Lunark is an absolutely amazing game that I had a horrible time playing, but I still liked it. I think.
Quick View
- Title: Lunark
- Release Date: March 30, 2023
- Price: $19.99
- Suggested Audience Age: Rated Everyone 10+ by the ESRB
- Availability: Switch (Reviewed), Xbox, PlayStation, Steam
- Recommended for fans of: Cinematic Adventures, Science Fiction, and Lots of Respawning
Geek to Geek Media was provided with a review copy of this title.
It took me a long time to play through Lunark and a long time to get my thoughts together after finishing it, mostly because I didn't like playing it but liked it a lot.
Let me back up, Lunark is a science fiction story told through a 2D platforming adventure that I first saw at PAX West last year. I knew then that it wasn't totally my vibe, but its level design and art style had me intrigued. Throughout my play-through, it was the design that kept me absolutely hooked and totally frustrated. It's a beautiful game with a wild story and cool level design and it feels super bad to play, but on purpose. It's weird.
Intentionally Clumsy
Lunark is, in every way, a throwback to early cinematic platformers like Prince of Persia and Another World. If you aren't familiar with those classics, it basically means that Lunark doesn't actually feel very good to play. This game hearkens back to a style of game that prioritizes incredibly detailed and fluid animations over fluid gameplay. When you hit the button for your character to jump, they will move through the entire jump animation no matter how much you try to interrupt it to stop them from flinging themselves off a ledge.
Thankfully, the level design here is built for your character's kind of awkward movement. Gaps are spaced to be crossed either with a walking or running jump and if a gap is too wide to cross it's usually pretty obvious. You can attack enemies with a recharging laser, and there are very few places where the game combines combat and platforming in a way that puts pressure on the player. As long as you stay calm and remember the controls, Lunark’s throwback design is never insurmountable.
Don’t get me wrong, you’ll die a lot, but if you take things slow you’ll make it through. Eventually. Probably.
All the Good Stuff
The good news is that if you can make it past the intentionally clunky feel of Lunark, you’ll experience a very cool sci-fi adventure story with excellent animation, level design, and music. The game takes place in the distant future, where humanity outran the collapse of Earth by turning the moon itself into an escape vessel, hence the title. After an initial incident sets him on an adventure, your character explores a city full of cyberpunk aesthetics, underground ruins, military compounds, and forests. The places you visit are full of little details and NPCs that aren’t significant to the story but help make the world feel alive.

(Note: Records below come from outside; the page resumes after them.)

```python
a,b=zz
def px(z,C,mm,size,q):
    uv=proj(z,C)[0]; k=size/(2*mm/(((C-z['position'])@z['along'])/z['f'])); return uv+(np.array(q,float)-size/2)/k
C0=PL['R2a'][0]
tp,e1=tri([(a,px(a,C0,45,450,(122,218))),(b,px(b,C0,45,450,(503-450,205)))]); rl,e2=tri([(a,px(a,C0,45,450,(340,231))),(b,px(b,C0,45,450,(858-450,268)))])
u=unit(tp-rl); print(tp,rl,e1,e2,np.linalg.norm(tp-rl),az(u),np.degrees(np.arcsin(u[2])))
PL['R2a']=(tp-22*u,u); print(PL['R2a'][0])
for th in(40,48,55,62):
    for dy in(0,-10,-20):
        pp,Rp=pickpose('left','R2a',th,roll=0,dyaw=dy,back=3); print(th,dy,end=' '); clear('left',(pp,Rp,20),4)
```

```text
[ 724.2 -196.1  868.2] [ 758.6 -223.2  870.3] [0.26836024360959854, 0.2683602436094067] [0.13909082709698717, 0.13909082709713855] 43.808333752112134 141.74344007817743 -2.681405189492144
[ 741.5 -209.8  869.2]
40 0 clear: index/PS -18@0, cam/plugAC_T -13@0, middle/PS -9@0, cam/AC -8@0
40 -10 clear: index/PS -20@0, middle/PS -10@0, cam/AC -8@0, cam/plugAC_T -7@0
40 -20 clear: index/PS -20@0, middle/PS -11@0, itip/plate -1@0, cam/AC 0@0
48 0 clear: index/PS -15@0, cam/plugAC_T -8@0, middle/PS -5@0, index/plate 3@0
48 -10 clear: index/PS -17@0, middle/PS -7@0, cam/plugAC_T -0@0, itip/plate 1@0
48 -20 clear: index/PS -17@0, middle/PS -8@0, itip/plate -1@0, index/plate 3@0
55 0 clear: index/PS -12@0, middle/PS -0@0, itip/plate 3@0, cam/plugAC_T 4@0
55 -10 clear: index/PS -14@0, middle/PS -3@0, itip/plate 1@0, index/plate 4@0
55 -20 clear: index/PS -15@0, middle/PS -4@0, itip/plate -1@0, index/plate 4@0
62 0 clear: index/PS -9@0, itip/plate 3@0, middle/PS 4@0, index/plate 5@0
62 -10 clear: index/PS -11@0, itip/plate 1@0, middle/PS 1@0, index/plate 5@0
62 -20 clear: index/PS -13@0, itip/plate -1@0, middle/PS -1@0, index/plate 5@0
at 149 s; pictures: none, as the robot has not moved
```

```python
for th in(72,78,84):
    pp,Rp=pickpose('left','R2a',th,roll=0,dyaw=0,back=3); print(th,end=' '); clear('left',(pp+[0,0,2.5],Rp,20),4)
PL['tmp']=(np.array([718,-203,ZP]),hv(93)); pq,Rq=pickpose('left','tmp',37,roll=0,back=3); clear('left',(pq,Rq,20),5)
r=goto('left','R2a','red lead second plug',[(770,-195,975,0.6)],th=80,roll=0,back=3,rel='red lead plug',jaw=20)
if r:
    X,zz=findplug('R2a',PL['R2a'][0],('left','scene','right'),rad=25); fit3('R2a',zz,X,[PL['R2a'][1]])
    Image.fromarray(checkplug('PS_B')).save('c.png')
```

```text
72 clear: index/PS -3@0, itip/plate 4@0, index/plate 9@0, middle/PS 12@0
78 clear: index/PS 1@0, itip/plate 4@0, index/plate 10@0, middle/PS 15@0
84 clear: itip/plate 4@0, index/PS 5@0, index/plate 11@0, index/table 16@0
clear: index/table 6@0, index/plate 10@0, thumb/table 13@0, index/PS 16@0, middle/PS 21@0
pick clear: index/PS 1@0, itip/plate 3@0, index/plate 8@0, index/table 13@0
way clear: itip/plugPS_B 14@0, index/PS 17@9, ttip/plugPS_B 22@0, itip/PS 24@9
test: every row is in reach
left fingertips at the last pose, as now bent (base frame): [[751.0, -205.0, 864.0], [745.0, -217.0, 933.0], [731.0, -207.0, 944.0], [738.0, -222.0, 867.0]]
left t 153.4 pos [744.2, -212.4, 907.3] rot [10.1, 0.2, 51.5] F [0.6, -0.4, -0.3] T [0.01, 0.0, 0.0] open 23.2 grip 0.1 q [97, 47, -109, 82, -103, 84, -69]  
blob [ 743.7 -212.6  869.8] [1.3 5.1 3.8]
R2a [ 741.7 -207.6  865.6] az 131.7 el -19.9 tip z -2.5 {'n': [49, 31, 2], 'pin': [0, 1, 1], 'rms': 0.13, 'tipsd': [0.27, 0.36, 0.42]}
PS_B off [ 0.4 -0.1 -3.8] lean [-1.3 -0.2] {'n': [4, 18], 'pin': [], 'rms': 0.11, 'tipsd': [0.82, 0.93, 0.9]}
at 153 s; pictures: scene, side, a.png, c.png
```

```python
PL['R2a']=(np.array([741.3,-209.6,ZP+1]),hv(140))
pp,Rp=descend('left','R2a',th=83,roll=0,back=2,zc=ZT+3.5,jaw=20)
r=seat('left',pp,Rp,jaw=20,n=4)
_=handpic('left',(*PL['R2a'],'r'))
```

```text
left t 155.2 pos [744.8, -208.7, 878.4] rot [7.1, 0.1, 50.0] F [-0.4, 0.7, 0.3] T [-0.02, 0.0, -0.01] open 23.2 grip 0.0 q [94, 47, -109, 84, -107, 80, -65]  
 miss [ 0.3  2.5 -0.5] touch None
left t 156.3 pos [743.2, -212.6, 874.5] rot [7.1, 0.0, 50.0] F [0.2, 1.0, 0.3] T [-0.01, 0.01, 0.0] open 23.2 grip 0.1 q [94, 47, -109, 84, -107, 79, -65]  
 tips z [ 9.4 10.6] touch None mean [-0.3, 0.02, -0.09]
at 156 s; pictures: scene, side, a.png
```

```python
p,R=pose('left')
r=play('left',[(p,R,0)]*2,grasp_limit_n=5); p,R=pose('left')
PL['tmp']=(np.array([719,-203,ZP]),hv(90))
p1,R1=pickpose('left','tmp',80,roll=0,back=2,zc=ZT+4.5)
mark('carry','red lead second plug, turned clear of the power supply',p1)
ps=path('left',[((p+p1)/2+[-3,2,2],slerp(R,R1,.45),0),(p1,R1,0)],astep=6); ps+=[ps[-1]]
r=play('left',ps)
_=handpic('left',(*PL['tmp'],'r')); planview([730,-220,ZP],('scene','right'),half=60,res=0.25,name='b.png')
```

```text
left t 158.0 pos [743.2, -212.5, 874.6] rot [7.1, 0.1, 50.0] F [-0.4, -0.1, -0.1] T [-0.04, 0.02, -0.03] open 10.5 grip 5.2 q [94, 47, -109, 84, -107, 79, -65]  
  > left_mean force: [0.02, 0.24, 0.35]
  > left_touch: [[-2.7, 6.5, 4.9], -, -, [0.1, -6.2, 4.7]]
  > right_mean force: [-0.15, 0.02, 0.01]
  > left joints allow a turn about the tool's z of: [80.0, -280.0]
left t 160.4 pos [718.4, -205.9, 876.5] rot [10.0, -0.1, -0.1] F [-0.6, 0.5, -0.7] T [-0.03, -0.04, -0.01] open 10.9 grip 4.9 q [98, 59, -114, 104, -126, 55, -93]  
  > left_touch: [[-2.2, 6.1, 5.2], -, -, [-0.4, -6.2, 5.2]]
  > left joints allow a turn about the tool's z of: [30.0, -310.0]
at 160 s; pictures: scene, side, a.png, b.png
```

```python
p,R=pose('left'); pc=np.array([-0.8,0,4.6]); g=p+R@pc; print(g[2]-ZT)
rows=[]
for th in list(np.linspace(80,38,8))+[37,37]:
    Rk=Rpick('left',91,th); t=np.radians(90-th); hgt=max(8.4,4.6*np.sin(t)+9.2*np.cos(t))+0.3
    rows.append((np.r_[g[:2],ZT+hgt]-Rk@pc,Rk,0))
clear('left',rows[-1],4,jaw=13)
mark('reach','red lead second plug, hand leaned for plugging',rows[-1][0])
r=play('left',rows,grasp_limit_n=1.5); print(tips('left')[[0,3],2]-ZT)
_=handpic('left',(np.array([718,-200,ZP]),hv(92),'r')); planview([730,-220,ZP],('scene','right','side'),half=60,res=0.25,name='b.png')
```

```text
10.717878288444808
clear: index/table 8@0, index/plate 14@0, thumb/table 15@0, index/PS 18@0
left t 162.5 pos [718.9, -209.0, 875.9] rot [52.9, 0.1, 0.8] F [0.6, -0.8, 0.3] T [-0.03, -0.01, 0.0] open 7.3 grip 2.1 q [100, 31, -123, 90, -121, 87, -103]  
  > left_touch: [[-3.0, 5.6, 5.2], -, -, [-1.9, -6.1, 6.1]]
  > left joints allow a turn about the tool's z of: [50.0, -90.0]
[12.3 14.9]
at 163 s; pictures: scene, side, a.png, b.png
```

Beyond the basic challenge of rigid platforming, there is some stiff but satisfying combat and a lot of lightweight puzzle-solving. Little moments of hitting a switch here, then going back over there to find that it opened a door that hid another switch, and so on. Most of the solutions to problems are straightforward but require just enough thought that they kept me mentally hooked with little hits of “I solved it” dopamine.
I’m worried this won’t come across as the compliment I mean it to be, but thinking about the level design in Lunark kept making me wish that this team got a chance to remake Zelda II: The Adventure of Link from scratch. I think they’d nail it.
Final Thoughts
I finished playing Lunark a few weeks ago, and have been struggling with how to talk about it since. I really enjoyed this game, except that I found it incredibly frustrating to play (like the positive version of my thoughts on Red Dead Redemption 2). The story was interesting and the visuals are outstanding and the general vibe was so good, but I also got so mad at stupid deaths so many times while I was playing it. The rather forgiving checkpointing system helped a lot, but the fact that the game only seems to save at the start of each level meant that the checkpoints were only good per play session. On the other hand, all the things that I found frustrating are, I think, an intentional part of the retro experience. It’s frustrating, yes, but authentically so, so is that bad?
In the end, I think this is a really cool game and there’s a lot to enjoy here, but any recommendation to check it out comes with a pretty heavy caveat. If you played early platformers on a PC and like that type of gameplay, go for it. If you aren’t used to those games, you will almost certainly be frustrated by Lunark, but getting past that frustration will lead you to a satisfying experience on the other side.